Что же касается в рассуждении всех подлостей, которые евреям приписывают, так я вам скажу, это ничего не значит перед молдаванами и ещё валахами, и что я с своей стороны предложил бы, так это не вводить жидов в утробы, ибо это и невозможно, а помнить, что есть люди хуже жидов.

- Кто же, например?

- А, например, румыны-с!

- Да, про них тоже нехорошо говорят, - отозвался солидный пассажир с табакеркой в руках.

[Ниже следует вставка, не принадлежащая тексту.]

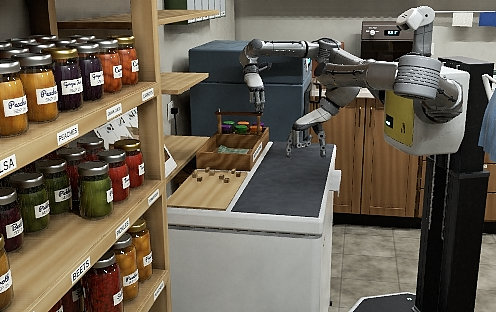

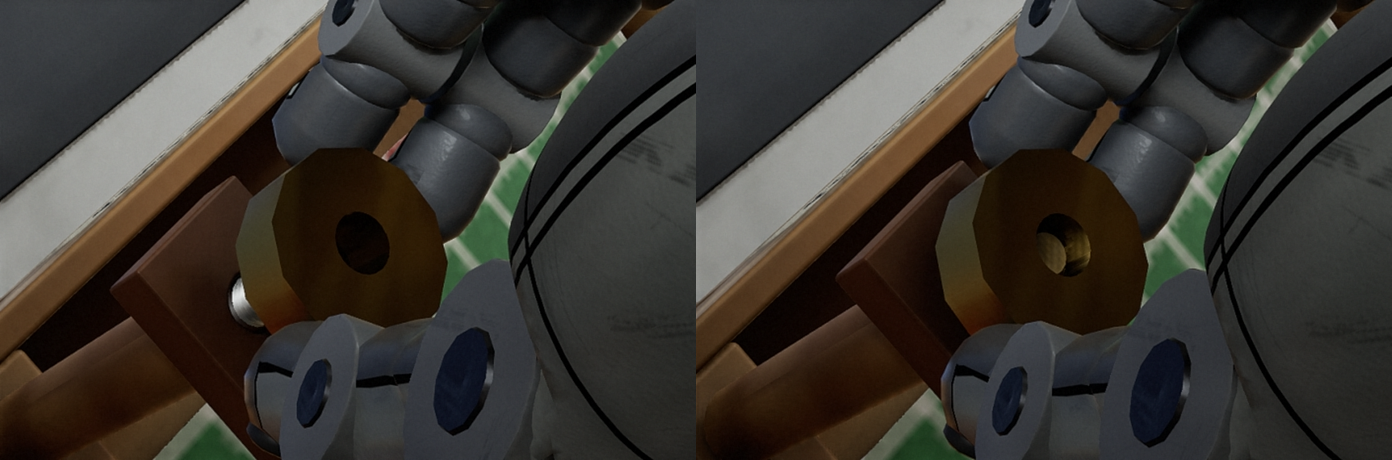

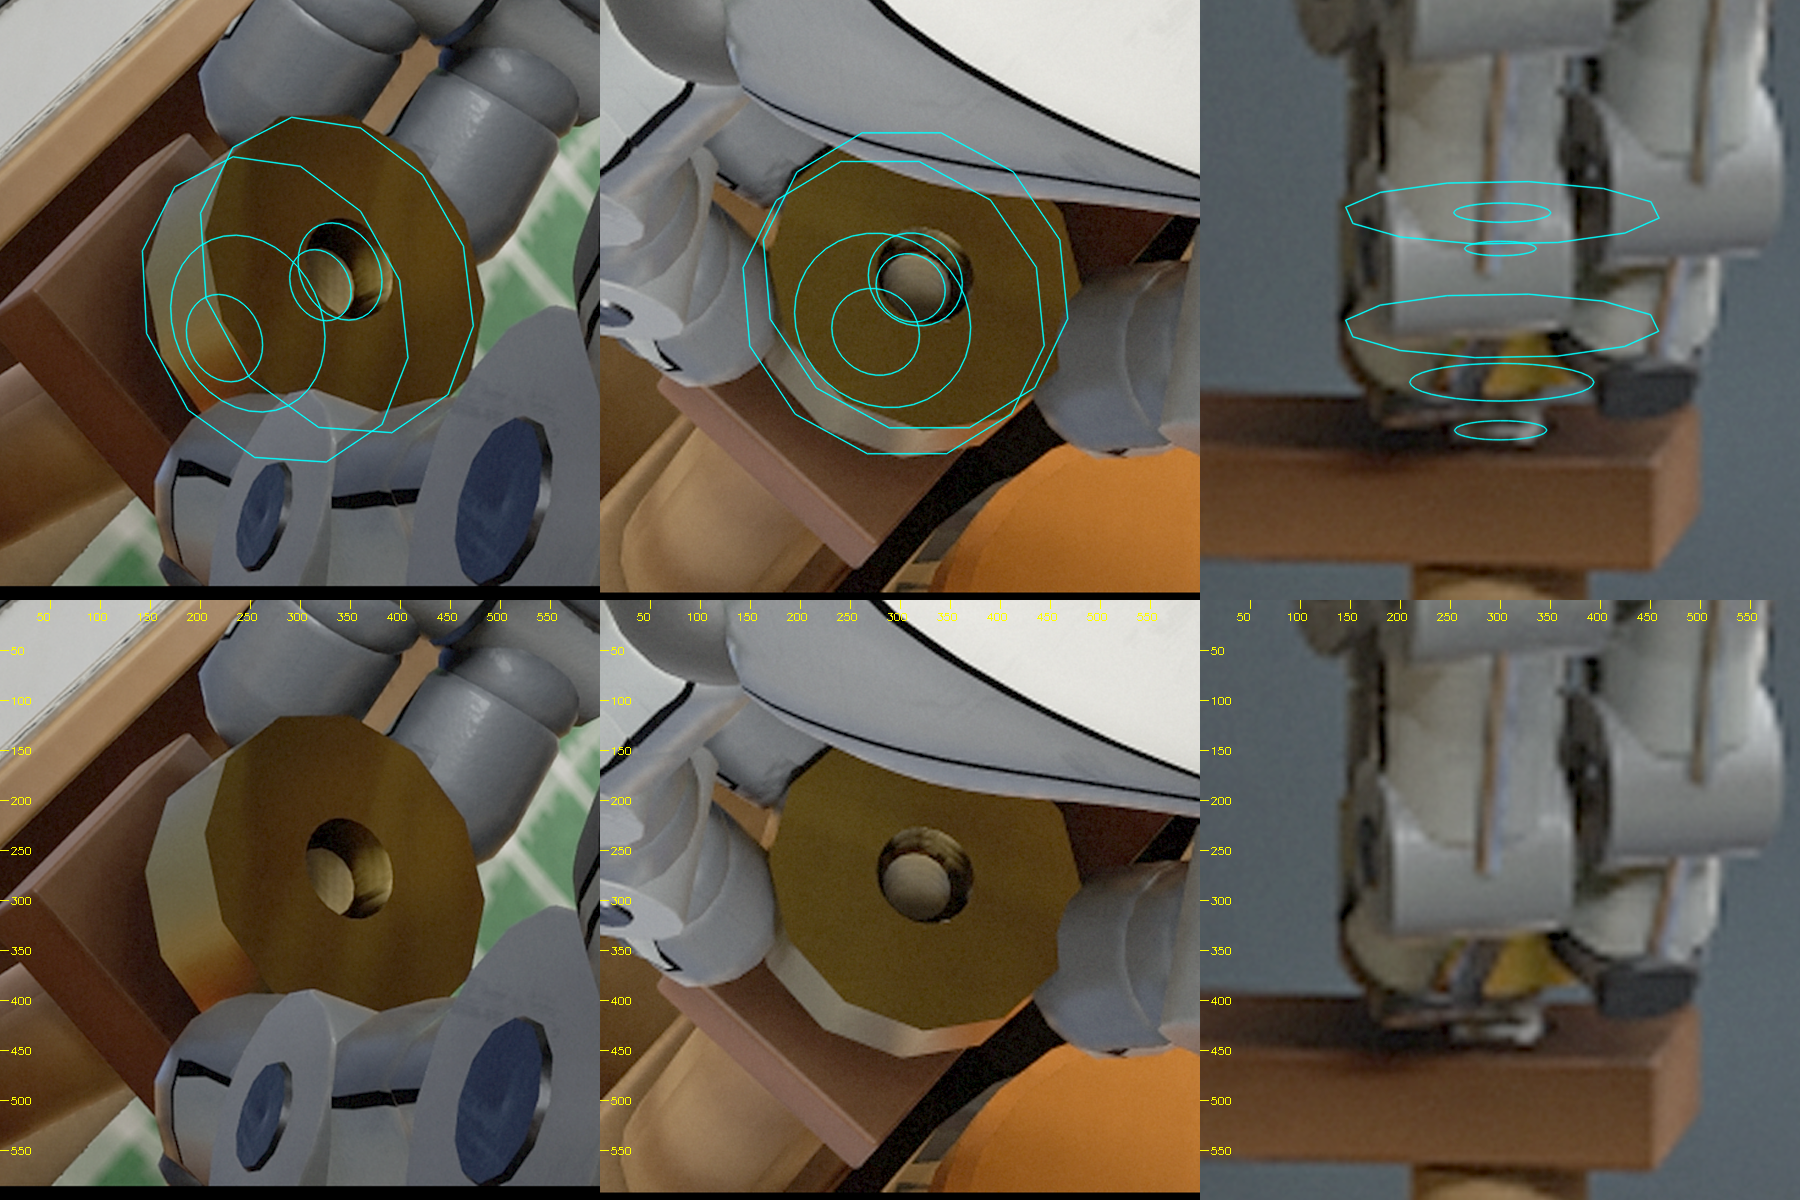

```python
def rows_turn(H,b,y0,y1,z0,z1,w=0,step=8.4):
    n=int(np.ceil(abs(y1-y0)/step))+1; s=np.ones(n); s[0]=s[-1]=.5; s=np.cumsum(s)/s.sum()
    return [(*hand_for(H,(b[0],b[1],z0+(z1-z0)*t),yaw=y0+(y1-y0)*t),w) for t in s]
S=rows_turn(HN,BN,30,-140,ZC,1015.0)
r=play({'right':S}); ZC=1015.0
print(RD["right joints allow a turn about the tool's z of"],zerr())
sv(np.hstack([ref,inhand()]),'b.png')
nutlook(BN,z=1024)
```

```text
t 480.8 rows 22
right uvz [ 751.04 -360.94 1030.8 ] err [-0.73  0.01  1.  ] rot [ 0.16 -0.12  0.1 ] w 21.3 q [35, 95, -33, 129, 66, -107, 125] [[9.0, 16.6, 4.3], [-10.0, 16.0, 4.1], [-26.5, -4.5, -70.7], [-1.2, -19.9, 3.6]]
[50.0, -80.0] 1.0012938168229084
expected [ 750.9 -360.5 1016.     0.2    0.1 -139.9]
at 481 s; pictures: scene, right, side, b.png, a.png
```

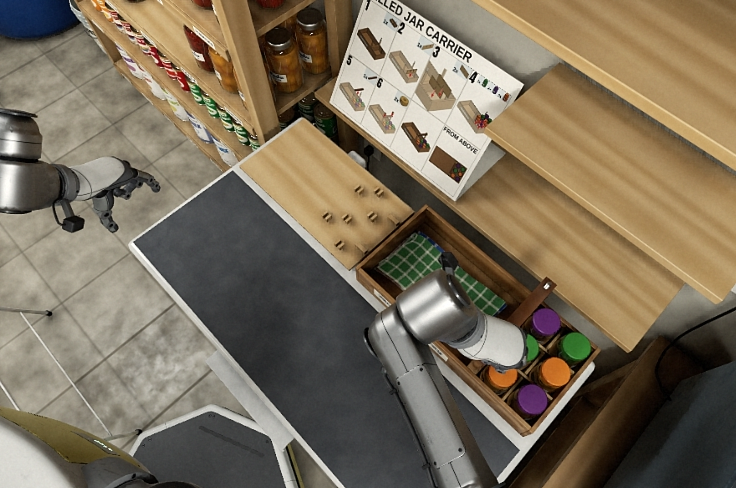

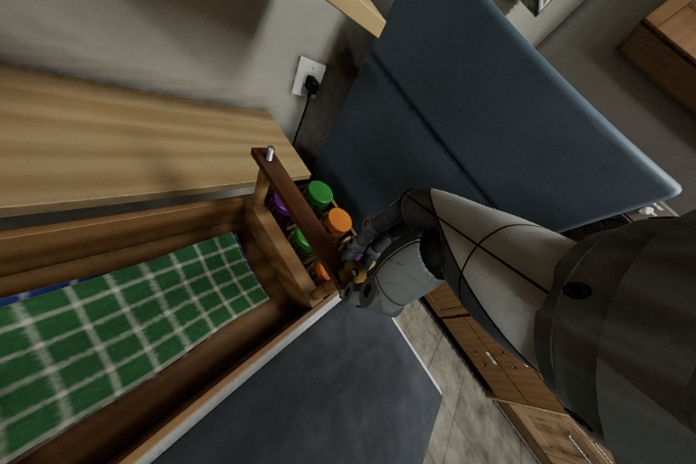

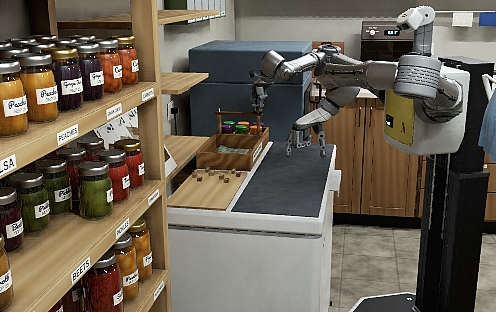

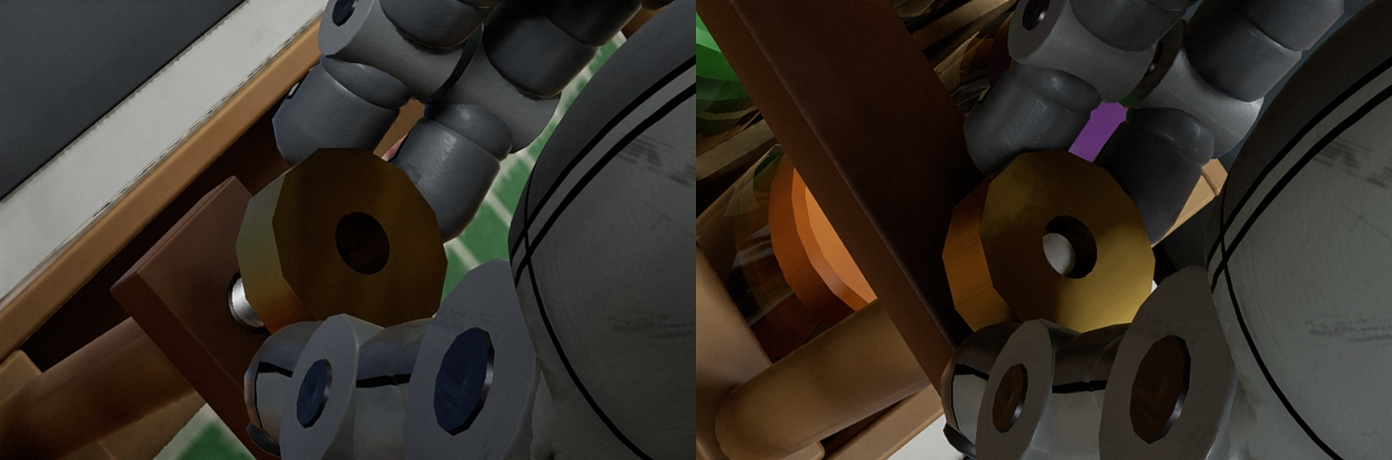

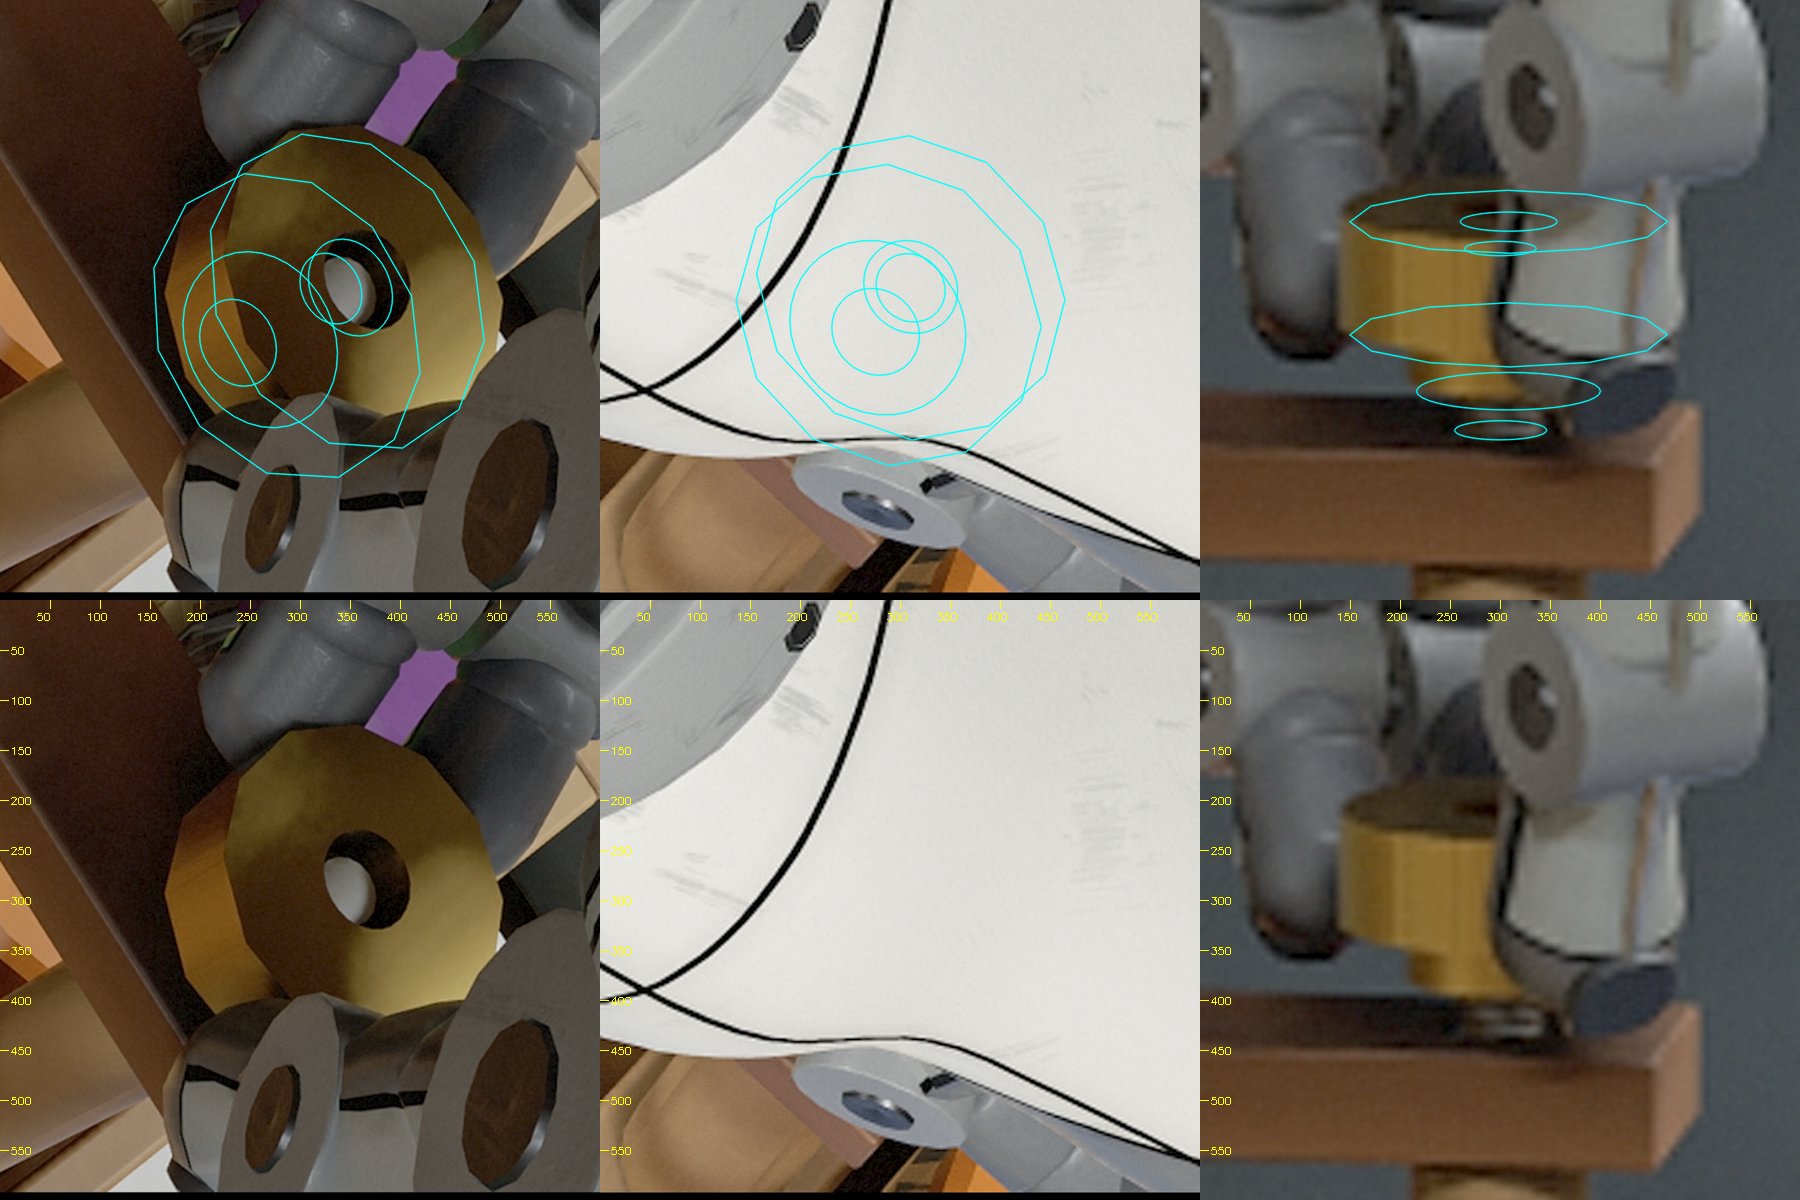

- О-о, батюшка мой! - воскликнул, весь оживившись, наш старец: поверьте мне, что это самые худшие люди на свете. Вы о них только слыхали, но по чужим словам, как по лестнице, можно чёрт знает куда залезть, а я всё сам на себе испытал и, как православный христианин, я свидетельствую, что хотя они и одной с нами православной веры, так что, может быть, нам за них когда-нибудь ещё и воевать придётся, но это такие подлецы, каких других ещё и свет не видал.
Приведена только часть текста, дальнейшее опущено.